Perusahaan penggemukan sapi PT Santosa Agrindo unit feedlot di Bekri, Lampung Tengah telah bertahun-tahun mendapatkan peringkat pengelolaan lingkungan Proper Biru. Penilaian tersebut  merupakan bukti bahwa anak usaha Japfa Group yang kerap disebut Santori tersebut, telah menaati ketentuan pengelolaan lingkungan yang ditetapkan tidak hanya oleh regulasi di tingkat daerah tetapi juga berlaku nasional. “Saat ini peringkat Proper Santori masih Biru, itu artinya perusahaan sudah menaati aturan dan sudah sesuatu ketentuan baku mutu yang dikehendaki oleh pemerintah,” jelas Kepala Dinas Lingkungan Hidup Propinsi Lampung, Fiter Syahbudin dalam rilis yang dikirimkan Santori kepada SWA pagi ini ( 24/10).

Wabup Lampung Tengah Loekman Djoyosumarto (Berkacamata hitam) berfoto dengan manajemen Santori saat mengunjungi unit feedlot Santori di Bekri, Lampung Tengah (istimewa)
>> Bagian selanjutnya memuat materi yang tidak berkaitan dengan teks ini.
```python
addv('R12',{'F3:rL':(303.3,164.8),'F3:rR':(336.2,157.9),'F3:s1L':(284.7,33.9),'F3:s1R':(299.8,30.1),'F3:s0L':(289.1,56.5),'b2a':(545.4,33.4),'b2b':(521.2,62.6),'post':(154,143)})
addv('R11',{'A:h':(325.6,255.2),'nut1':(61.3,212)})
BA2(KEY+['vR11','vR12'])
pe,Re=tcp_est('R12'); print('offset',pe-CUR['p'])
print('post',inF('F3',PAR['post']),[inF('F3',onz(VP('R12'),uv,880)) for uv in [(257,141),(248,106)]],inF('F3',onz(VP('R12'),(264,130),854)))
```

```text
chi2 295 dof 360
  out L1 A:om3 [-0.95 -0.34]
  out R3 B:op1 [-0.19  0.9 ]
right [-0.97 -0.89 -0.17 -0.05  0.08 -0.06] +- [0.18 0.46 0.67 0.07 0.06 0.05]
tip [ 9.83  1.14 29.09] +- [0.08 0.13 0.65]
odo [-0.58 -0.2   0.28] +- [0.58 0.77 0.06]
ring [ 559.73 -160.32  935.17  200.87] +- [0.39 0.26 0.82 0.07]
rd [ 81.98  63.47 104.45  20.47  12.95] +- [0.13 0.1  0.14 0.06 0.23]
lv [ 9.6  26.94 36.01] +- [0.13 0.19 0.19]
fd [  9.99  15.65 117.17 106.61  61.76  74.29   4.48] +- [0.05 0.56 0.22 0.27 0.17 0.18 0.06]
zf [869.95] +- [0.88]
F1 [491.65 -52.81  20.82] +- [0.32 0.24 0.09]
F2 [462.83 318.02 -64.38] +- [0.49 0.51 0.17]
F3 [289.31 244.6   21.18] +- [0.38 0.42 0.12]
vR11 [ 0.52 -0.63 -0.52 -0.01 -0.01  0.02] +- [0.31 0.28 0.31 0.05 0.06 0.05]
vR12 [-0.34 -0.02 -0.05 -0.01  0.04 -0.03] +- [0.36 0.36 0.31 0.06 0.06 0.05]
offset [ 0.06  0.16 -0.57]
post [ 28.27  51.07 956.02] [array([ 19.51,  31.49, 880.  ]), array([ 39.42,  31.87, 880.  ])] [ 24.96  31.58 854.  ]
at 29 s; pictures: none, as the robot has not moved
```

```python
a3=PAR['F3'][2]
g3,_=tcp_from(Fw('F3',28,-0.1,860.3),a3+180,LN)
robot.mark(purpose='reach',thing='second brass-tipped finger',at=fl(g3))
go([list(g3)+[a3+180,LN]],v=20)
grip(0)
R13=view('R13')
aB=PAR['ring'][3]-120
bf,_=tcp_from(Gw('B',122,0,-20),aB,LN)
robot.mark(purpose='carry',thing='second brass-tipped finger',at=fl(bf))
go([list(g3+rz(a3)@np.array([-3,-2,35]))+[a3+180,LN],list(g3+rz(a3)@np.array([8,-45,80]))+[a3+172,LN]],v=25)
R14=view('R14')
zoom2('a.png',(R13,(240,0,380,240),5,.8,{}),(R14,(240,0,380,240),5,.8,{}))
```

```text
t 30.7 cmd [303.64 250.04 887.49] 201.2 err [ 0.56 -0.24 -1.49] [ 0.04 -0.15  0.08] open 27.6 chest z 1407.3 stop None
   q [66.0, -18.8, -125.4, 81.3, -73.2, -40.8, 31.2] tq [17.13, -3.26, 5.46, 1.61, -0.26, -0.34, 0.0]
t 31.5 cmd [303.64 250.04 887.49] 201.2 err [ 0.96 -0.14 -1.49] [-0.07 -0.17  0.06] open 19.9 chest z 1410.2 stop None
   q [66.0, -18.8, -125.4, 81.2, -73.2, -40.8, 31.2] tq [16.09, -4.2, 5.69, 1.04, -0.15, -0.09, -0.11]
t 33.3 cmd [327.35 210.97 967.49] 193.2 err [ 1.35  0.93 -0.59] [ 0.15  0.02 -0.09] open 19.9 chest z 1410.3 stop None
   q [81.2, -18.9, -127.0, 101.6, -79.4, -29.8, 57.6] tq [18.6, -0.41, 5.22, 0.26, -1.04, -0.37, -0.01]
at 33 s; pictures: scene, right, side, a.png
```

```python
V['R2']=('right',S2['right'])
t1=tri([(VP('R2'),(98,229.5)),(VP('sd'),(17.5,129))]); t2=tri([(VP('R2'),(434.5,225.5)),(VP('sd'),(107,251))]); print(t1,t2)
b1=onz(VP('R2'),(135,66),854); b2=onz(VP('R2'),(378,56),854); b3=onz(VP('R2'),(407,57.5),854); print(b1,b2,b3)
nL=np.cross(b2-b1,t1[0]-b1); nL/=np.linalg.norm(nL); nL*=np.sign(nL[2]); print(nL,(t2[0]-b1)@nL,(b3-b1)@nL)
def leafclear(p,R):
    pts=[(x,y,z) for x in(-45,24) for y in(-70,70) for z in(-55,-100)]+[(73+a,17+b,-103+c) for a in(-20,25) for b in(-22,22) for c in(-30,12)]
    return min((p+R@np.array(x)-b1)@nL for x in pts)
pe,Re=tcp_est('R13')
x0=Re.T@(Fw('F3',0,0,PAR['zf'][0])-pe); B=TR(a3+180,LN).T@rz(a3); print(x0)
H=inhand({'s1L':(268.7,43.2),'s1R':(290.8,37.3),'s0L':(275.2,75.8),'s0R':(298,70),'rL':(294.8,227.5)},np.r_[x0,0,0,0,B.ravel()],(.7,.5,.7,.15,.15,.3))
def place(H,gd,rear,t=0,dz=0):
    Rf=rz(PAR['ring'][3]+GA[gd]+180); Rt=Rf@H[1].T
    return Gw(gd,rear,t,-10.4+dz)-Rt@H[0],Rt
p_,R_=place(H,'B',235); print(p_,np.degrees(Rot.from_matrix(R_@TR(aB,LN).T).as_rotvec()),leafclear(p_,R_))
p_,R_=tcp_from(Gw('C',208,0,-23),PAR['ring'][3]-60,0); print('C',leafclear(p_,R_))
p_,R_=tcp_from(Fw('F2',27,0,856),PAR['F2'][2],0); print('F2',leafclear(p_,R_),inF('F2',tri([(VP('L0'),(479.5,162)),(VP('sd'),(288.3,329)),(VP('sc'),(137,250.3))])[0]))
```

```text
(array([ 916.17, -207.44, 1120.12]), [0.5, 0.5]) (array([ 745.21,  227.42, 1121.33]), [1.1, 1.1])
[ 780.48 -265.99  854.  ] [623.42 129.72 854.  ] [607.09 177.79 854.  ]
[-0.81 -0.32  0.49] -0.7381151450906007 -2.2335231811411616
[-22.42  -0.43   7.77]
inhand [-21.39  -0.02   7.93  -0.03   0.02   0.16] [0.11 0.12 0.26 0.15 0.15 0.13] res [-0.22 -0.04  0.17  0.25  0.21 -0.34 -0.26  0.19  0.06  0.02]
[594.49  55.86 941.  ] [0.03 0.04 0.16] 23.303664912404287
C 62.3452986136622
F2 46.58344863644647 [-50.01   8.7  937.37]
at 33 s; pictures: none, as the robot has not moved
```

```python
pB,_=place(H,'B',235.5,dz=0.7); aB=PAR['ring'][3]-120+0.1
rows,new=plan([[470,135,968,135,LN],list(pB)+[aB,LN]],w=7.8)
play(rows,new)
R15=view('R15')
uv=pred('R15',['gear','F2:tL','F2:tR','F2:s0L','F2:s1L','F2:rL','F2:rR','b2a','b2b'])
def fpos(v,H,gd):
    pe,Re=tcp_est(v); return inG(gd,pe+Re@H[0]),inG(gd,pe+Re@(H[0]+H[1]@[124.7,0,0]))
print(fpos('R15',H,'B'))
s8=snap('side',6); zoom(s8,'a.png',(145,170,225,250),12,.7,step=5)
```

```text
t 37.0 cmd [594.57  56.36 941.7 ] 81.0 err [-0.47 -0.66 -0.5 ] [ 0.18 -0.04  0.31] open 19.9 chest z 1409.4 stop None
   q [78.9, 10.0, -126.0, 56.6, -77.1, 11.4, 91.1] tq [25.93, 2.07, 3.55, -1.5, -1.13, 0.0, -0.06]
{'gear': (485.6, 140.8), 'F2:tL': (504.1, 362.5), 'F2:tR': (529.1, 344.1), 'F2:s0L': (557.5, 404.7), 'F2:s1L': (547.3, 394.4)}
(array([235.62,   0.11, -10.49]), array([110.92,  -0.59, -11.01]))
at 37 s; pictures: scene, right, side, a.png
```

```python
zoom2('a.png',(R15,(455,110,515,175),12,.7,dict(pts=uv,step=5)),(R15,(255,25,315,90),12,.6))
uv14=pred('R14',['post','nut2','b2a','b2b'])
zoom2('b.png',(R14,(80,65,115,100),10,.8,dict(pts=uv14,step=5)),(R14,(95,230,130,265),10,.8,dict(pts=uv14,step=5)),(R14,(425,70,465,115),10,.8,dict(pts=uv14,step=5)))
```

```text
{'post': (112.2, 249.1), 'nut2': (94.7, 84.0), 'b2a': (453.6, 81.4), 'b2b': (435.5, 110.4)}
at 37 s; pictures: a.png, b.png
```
Fiter lebih lanjut memaparkan, Dinas LH Lampung sudah melakukan uji laboratorium terhadap pengelolaan lingkungan Santori. Dalam melakukan penilaiannya, Dinas LH menurut Fiter selalu berpatokan pada standar baku mutu, dan uji laboratorium. “Kita sudah ada standar baku mutu yang dijadikan tolok ukur dalam mengukur kinerja pengelolaan lingkungan sebuah perusahaan,” imbuhnya.

 

Senada dengan FIter Syahbudin, Wakil Bupati Lampung Tengah, Loekman Djoyosumarto juga mengungkapkan hal yang senada setelah melakukan kunjungan ke lokasi feedlot Santori di Bekri. “Tidak ada masalah di sini. Semuanya terpantau dan dikelola dengan baik,” ungkap Loekman saat mengunjungi Instalasi pengelolaan limbah feedlot SANTORI pada selasa minggu lalu (17/10).

 

Loekman menegaskan bahwa penegakan hukum dalam ketaatan lingkungan menjadi fokus perhatiannya saat ini. Hal tersebut diwujudkan dengan meninjau langsung lokasi-lokasi perusahaan yang diduga mencemari aliran sungai milik penduduk. “Saya tidak akan main-main dengan perusahaan yang mencemari lingkungan, apabila ada yang melanggar saya tidak segan-segan untuk mencabut ijin usaha,” imbuhnya.

 

Pernyataan tersebut dikuatkan dengan pernyataan kepala Dinas Lingkungan Hidup Kabupaten Lampung Tengah, Genta Surimuda. “Upaya untuk menaati ketentuan lingkungan tersebut dilakukan dengan melakukan pengecekan secara rutin dan berkala di tempat pembuangan limbah,” jelas Genta.

 

 

Leave a Reply

Sign In

Get the most out of SWA by signing in to your account

(close)

Register

Have an account? Sign In
(close)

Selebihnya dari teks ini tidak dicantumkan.